Capers, with his gun and flashlight in hand, appears to attempt to kick in the door multiple times before Nakala Murry opens the door. She exits slowly with her hands in the air.
“Let me see your hands,” Capers says.
He then asks the woman, “Where’s he at?”
Nakala Murry appears to motion with her head back toward the inside of the home.
Capers asks her if the male subject has any weapons. She appears to say no.
Nakala Murry is then told by another officer to move further away from the door and into her yard. She disappears from the view of the body cam.
Capers yells inside the home.
“Come out sir!” he says. “Don’t make us come in!”
Capers then moves into the doorway, pointing his flashlight into what appears to be a living area at the front of the home.
“Police! If you have any weapons, you better put ‘em down,” he says.
And that is when Aderrien Murry appears to bolt from around a corner, running directly at Capers.
Capers fires his weapon. The child’s appearance in the video and the trigger pull happens in a blink of an eye.
Aderrien Murry falls to the ground, and it appears Capers knows immediately that he pulled the trigger on a child.
“Oh my God!” he shouts.
Aderrien Murry gets back on his feet and runs out of the home past the officer, who immediately begins radio calls for an ambulance.
“MedStat! MedStat!,” he shouts into the radio. “We need MedStat. We need it now!”
At that point, the video ends.
Mike Carr, Capers’ attorney, told The Enterprise-Tocsin this week that the release of the footage was unexpected, and he nor his client knew that it was going to happen.
Carr maintained that it was his understanding that a release of the video by anyone would be a violation of the judge’s order.
“(We) are very frustrated that we are playing by the rules while others are not,” Carr said in a statement.
Murry family attorney Carlos Moore is pleased the public has access to at least two minutes of the video.
“The release of this video allows the world to independently assess whether the actions of Greg Capers were justified when he shot unarmed 11-year-old Aderrien Murry in the chest,” Moore said in a statement. “This transparency is vital in the shedding light on the circumstances surrounding this tragic incident.”

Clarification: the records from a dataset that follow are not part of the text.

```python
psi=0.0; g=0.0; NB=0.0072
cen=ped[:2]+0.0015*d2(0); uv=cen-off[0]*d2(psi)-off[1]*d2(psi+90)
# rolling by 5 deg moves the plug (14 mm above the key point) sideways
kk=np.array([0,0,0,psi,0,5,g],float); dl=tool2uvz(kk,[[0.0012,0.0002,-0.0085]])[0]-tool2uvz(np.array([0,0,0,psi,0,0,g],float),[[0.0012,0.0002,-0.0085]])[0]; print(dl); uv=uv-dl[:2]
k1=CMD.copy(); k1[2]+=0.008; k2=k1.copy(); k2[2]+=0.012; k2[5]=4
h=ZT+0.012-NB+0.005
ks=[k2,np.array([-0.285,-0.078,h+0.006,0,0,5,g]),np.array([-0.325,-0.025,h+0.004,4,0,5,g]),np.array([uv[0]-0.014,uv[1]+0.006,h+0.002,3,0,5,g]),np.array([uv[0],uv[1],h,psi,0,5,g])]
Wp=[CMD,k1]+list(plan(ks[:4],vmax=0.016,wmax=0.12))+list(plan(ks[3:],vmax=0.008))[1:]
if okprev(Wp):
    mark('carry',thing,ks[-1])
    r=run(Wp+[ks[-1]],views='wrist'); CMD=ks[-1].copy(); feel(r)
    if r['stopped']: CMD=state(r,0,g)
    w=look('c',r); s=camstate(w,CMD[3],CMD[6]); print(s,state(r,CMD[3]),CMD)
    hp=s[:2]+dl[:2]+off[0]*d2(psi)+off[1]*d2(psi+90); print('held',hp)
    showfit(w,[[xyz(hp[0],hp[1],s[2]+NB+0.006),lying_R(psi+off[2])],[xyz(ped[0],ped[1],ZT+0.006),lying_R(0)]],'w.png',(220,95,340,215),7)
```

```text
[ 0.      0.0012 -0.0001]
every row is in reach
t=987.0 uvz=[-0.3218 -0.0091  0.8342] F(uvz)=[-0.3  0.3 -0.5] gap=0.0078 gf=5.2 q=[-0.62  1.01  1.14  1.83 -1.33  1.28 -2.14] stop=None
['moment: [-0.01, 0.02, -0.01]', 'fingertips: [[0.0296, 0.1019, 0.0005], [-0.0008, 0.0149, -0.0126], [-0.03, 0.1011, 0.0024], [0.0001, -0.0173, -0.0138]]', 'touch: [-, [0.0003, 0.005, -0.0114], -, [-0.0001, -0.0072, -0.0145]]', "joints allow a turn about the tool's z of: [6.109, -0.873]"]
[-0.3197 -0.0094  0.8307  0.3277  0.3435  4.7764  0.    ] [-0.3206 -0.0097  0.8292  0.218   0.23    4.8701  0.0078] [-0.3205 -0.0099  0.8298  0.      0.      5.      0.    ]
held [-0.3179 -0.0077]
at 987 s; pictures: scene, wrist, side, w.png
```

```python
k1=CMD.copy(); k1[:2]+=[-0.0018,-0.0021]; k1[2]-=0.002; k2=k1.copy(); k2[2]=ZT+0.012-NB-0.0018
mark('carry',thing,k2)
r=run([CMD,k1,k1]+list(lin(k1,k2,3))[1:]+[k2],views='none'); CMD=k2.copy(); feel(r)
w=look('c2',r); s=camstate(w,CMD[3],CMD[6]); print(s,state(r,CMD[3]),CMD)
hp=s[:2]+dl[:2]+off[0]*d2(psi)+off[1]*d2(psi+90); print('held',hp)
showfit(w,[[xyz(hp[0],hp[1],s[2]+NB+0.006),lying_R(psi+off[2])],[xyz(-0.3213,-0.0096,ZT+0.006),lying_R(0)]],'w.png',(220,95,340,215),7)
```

City attorney Merchant says the city will continue to abide by the court’s order and will not release any longer version of the video.
The city is still facing a $5 million federal lawsuit, which was filed by Nakala Murry shortly after the incident last spring.
Moore told The E-T that he believes the public also has the right to hear the 911 dispatch tapes from that morning.
“My client, Nakala, eagerly anticipates the pursuit of justice for her son, Aderrien,” he said. “We look forward to a thorough and impartial examination of the facts, and we are committed to ensuring that the truth is revealed and that justice is served.”
Carr said Capers will not comment at this time on the contents of the body cam video. Once the litigation is behind him, Carr said he may reconsider.